Re: Qmail is not a replacement for Sendmail

1999-04-30 Thread Chris Green

On Thu, Apr 29, 1999 at 05:20:29PM -0400, Julian L.C. Brown wrote:
 (like any MTA) is full of quirks.  Most companies have someone dedicated to
 the task of looking after email - and if this is not your company you
 should look towards Micro$oft for buggy, low grade help.
 
No!  "Most companies" do *not*  "have someone dedicated to the task of
looking after email".  This is what I have been trying to get across
to this list, nothing more.  There are an increasing number of
(potential) qmail users who can't possibly afford to have a dedicated
E-Mail person, or even a dedicated sysadmin.  Even a ten person
company will probably have only one person who spends *some* of their
time each day on computer administration.  Lots of companies with
fewer than ten people now have a small network.

-- 
Chris Green ([EMAIL PROTECTED])
  Home: [EMAIL PROTECTED]   Work: [EMAIL PROTECTED]
  WWW: http://www.isbd.co.uk/



Re: Qmail is not a replacement for Sendmail

1999-04-30 Thread Chris Green

On Thu, Apr 29, 1999 at 05:08:44PM -0400, Vince Gonzalez wrote:
  I *know* that qmail is good, fairly simple to install and secure.  But
  a bit more acceptance that the documentation and other help isn't all
  *that* brilliant would reduce the sort of problems that
  non-professional users have installing it.
 
 If you're not a professional, maybe you should not be setting up a mail
 server.
 
This is where I came in to some extent!  :-)
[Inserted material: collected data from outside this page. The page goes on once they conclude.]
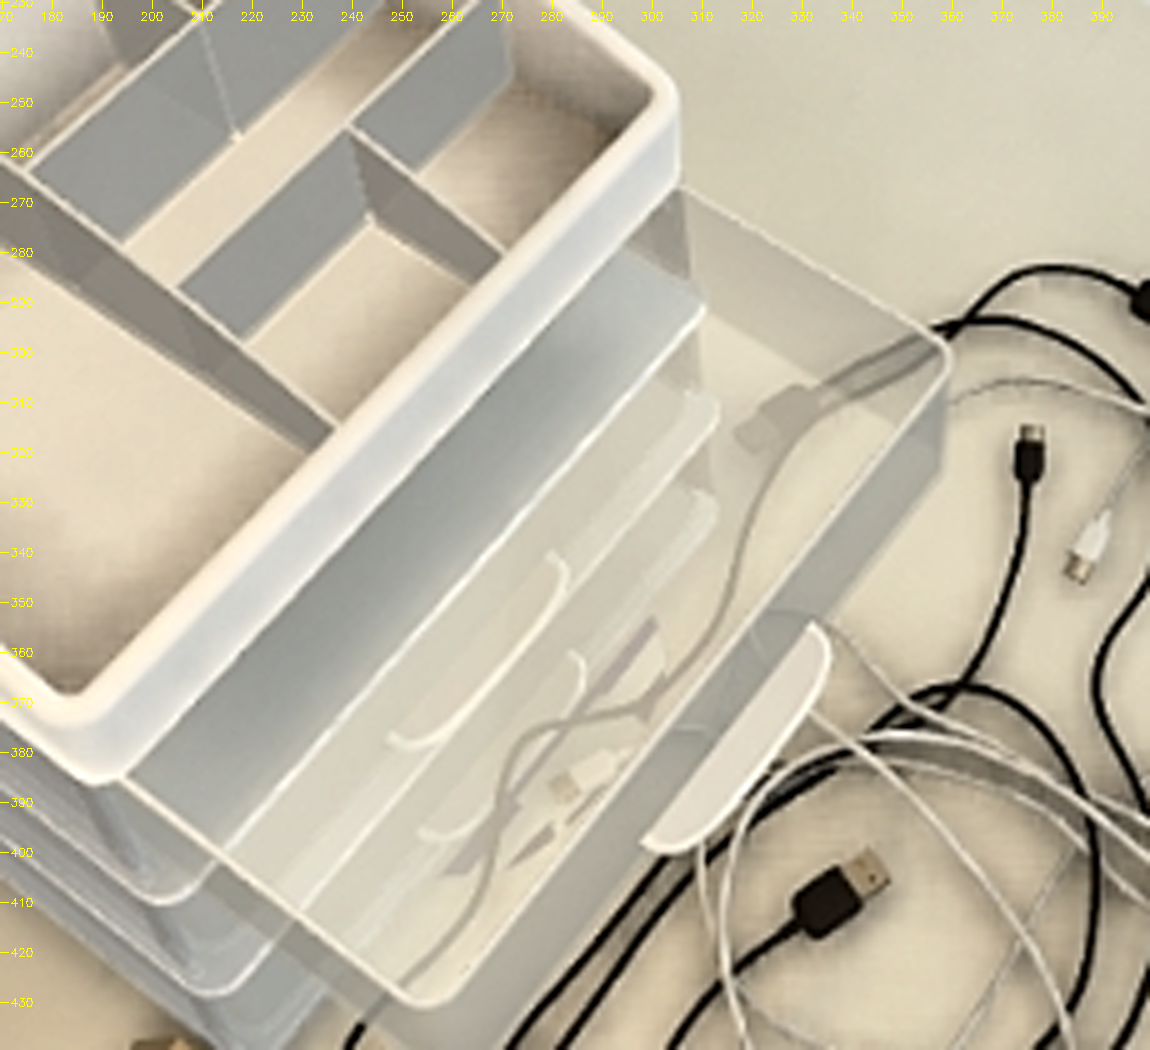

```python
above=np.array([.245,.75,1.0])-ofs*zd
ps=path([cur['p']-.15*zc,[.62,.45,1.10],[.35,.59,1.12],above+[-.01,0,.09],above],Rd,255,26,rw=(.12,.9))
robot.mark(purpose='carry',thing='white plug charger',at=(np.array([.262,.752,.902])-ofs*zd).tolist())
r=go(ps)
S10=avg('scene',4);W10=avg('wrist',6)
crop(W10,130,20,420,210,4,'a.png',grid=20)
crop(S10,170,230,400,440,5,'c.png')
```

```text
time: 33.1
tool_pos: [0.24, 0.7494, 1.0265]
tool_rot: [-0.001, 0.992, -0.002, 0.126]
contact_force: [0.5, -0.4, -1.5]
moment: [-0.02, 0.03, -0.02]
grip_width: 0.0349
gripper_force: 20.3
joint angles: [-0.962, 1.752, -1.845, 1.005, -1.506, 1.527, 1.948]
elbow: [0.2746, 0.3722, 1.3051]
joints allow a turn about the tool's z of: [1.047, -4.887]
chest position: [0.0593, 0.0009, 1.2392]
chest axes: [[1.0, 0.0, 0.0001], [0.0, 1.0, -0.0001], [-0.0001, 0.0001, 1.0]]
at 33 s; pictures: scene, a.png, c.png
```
Linux is being used by *lots* of non 'professional' people as a
'server' on small networks.  They need an MTA of some sort and qmail
is better than most for various reasons.

Most of these people are either home users who certainly can't afford
professional help or small businesses who could afford something but
(probably) not the sort of amount a good sysadmin would cost for a day
or two.

-- 
Chris Green ([EMAIL PROTECTED])
  Home: [EMAIL PROTECTED]   Work: [EMAIL PROTECTED]
  WWW: http://www.isbd.co.uk/



Re: Help for newbies (was: qmail is not a replacement for sendmail)
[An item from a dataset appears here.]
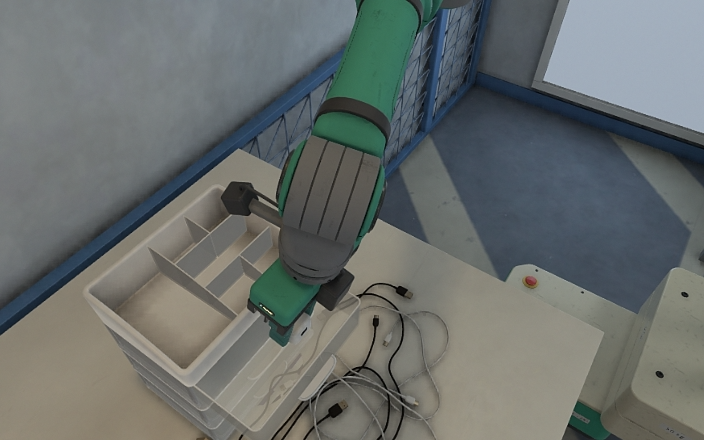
1999-04-30 Thread Chris Green

On Thu, Apr 29, 1999 at 12:03:51PM -0400, Dave Sill wrote:
 People are overestimating the skill set necessary to install qmail
 without self-injury, which, IMHO, is:
 
 1. Ability to read
 2. Ability to think
 3. Ability to follow directions
 
 However, I do think there's a need for documentation aimed at less
 experienced administrators. I'm putting something together in my free
 time, which means it'll take longer than I'd like, but it'll be
 available before the book, and it'll be free and on-line. If you'd
 like to contribute, let me know.
 
Excellent!  I'd certainly be willing to help if I can, even if just by
reading your documentation and seeing if I can follow it.  I could
possibly also contribute my experience of installing qmail for a
dial-up ISP using the holdremote patch.  My ISP is unusual though in
that my mail is delivered from the ISP using SMTP and I have a static
IP address.

-- 
Chris Green ([EMAIL PROTECTED])
  Home: [EMAIL PROTECTED]   Work: [EMAIL PROTECTED]
  WWW: http://www.isbd.co.uk/



Re: qmail is not a replacement for sendmail

1999-04-30 Thread Martin

Both Mdaemon and Mercury are easy to set-up. Both have a  'do not relay '
checkbox Both are secure and functional, if you ignore windows95/98 and NT.
Both have built-in mailing lists. Mdaeon you have to pay for (but it's worth
it), Mercury (Pegasus's companion) is free as is Pegasus.
Still, I want Qmail and Ezmlm because they appear to be the best and most
secure. I like the thought that has gone into them.

M.


-- 


\//
   \\|//   _\\|//_  | |  _\\|//_   \\|//   
   (@ @)  (' 0-0 ') (.) (.) (' @-@ ')  (o-o)   
+-=oOOo-(_)-oOOo=oo0=(_)=0oo=oOO=-(_)-=OOo=oo0=(_)=0oo=oOOo-(_)-oOOo=-+



Re: qmail is not a replacement for sendmail

1999-04-30 Thread Chris Green

On Fri, Apr 30, 1999 at 10:40:33AM -0400, Martin wrote:
 Both Mdaemon and Mercury are easy to set-up. Both have a  'do not relay '
 checkbox Both are secure and functional, if you ignore windows95/98 and NT.
 Both have built-in mailing lists. Mdaeon you have to pay for (but it's worth
 it), Mercury (Pegasus's companion) is free as is Pegasus.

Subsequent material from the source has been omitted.